Iron Tide Rising
Page 18
Remy’s jaw clenched. “Don’t worry about it.”
“But—”
Remy hauled herself to her feet. “I’ll be fine, Mare,” she said with a wink. “Now get some sleep.” It was pretty obvious Remy wasn’t keen on discussing the Sheshefesh any longer.
As the teenager—the captain—walked away, Marrill’s hand dropped back to the shard in her pocket. Already, it seemed, her actions on the Stream had changed things forever. Remy would never be coming back to Arizona.
She wouldn’t let her mom down the same way. So long as she held on to this shard, she had a way to make her mother healthy and safe again. A possibility that she could turn into reality. They just had to beat the Master, undo the Iron Tide, and set everything to right again. Then she could embrace the world where her mother lived to be old and gray.
Marrill patted the pocket, feeling the mirror edge within. So long as it was with her, she never had to be afraid.
CHAPTER 20
The Lightning Net
In the wan light of what passed for morning, Fin watched from the ship’s bow as Ardent’s tower came into view. He hadn’t known what to expect, but it certainly wasn’t this. He’d seen a whole lot of towers in his time on the Stream, from the waving towers of Jellyfurrow to the Great Upside-Down-and-Around-Again of Saint Baslington’s Stoop. But none of them compared to Ardent’s.
It thrust up directly from the Stream, with no evidence that it actually sat on any land at all. Its base was made of rounded stone, the surface worn smooth by time and the swirling currents of magic.
Several hundred feet in the air the stone branched like a tree, each arm constructed of different material: feathers and clouds, whispers and words. How a structure could be comprised of such things, Fin had no idea. Now, of course, it was all consigned to the Iron Tide. But there were still hints of what had once existed underneath.

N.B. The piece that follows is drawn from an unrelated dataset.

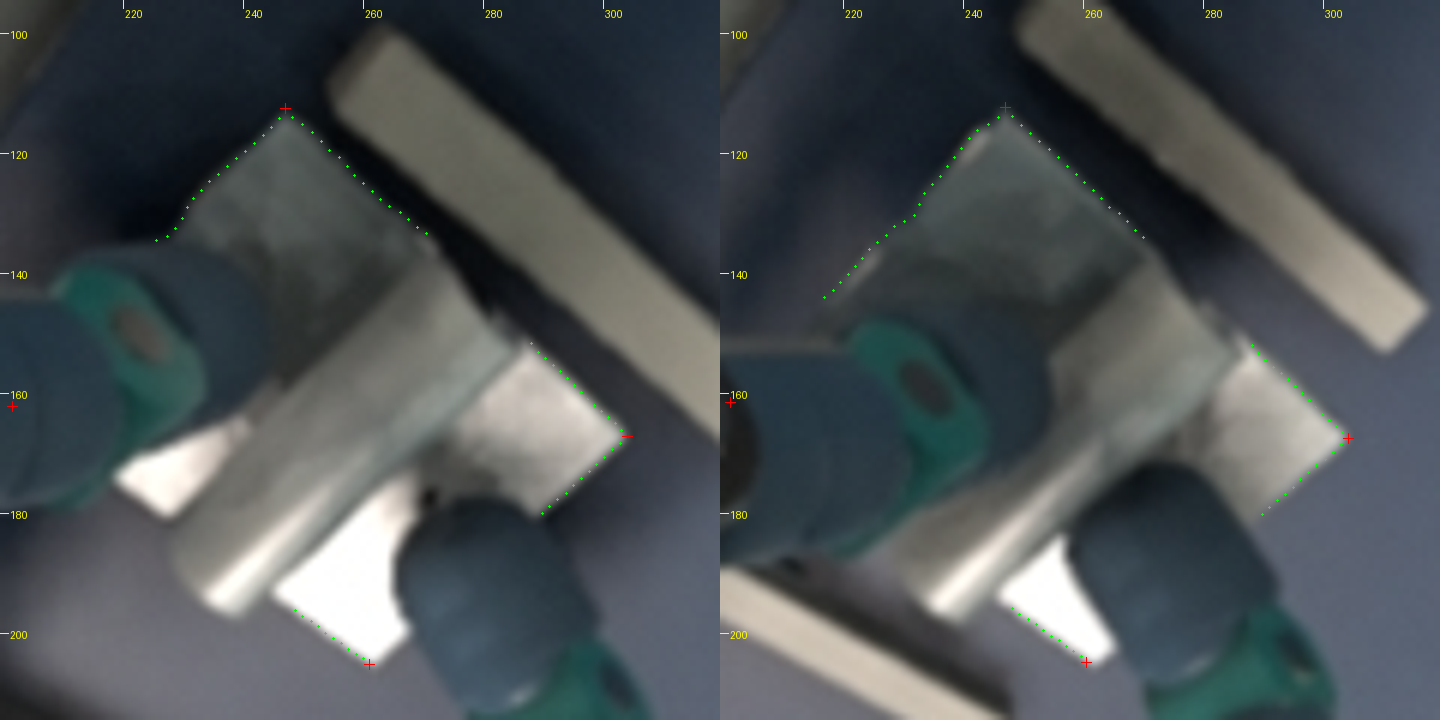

Each branch, he realized, was a hallway, leading to a different set of chambers, like leaves on the tree. Some led to mazes of flowers, others to spheres or stars. Others twisted around one another until he couldn’t tell what came from where. It was massive and beautiful and overwhelming, all at once.
“It used to be a living thing,” Serth said, moving up beside Fin as they drew closer to the tower. “Every branch was dedicated to one of his passions, a different arm of his study. In the day, it would shift depending on Ardent’s mood. At night, it would shine like a beacon.”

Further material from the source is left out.